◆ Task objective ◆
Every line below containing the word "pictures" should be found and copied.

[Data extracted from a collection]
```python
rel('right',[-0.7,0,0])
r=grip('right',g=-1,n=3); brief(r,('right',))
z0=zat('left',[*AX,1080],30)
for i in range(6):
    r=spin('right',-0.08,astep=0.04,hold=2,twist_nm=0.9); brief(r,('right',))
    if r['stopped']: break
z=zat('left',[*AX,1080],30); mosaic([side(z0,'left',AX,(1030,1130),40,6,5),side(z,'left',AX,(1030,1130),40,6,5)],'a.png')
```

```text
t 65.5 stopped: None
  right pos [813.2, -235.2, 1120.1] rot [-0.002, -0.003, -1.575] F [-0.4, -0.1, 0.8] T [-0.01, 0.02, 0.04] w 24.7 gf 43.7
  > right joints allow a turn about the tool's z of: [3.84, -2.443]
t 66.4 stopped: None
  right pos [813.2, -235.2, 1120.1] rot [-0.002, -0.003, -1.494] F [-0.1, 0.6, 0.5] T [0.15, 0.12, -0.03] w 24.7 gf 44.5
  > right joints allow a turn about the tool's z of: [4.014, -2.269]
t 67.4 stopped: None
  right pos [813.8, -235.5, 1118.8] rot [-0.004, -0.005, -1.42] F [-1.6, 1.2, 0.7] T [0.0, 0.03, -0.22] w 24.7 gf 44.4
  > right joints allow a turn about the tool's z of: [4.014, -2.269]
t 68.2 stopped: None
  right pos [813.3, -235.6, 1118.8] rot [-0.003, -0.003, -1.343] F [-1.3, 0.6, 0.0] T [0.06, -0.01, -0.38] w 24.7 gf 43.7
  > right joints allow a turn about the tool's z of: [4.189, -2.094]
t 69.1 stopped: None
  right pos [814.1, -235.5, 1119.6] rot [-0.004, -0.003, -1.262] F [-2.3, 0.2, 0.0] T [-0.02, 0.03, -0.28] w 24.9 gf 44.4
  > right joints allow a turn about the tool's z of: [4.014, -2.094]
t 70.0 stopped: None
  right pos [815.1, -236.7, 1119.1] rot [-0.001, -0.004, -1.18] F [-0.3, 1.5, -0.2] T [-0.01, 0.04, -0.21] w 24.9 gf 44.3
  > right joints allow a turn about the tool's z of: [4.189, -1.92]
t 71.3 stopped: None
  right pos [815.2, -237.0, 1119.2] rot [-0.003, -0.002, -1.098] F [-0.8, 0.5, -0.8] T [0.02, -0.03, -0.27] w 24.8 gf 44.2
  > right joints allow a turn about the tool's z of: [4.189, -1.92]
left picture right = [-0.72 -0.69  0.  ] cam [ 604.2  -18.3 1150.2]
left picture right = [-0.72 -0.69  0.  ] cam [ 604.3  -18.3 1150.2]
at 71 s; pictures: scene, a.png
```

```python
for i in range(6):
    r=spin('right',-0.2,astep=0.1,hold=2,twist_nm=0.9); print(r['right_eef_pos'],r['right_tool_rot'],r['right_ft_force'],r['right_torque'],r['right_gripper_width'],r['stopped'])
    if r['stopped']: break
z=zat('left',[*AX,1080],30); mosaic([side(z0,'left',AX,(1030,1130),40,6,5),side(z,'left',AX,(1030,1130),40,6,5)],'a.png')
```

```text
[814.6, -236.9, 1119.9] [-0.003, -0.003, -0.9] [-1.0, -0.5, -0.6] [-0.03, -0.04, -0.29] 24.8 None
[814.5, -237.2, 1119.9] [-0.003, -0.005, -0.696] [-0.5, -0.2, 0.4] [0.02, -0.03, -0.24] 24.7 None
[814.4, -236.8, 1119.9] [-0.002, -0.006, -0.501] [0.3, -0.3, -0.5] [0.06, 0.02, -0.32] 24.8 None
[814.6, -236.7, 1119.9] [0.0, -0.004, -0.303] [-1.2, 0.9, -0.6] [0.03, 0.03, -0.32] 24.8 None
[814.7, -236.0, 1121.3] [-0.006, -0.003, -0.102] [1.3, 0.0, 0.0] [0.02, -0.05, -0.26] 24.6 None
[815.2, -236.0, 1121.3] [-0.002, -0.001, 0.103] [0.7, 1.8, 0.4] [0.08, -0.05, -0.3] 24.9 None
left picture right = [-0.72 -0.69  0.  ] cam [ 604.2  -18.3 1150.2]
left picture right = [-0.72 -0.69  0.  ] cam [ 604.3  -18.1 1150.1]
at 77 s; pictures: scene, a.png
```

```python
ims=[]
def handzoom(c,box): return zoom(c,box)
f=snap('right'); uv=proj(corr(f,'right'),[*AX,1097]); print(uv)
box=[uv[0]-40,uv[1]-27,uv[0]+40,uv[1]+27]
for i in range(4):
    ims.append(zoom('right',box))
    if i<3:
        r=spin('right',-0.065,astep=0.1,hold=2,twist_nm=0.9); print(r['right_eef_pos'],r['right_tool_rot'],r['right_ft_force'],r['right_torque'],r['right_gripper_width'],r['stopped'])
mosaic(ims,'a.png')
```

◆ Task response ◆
at 71 s; pictures: scene, a.png
at 77 s; pictures: scene, a.png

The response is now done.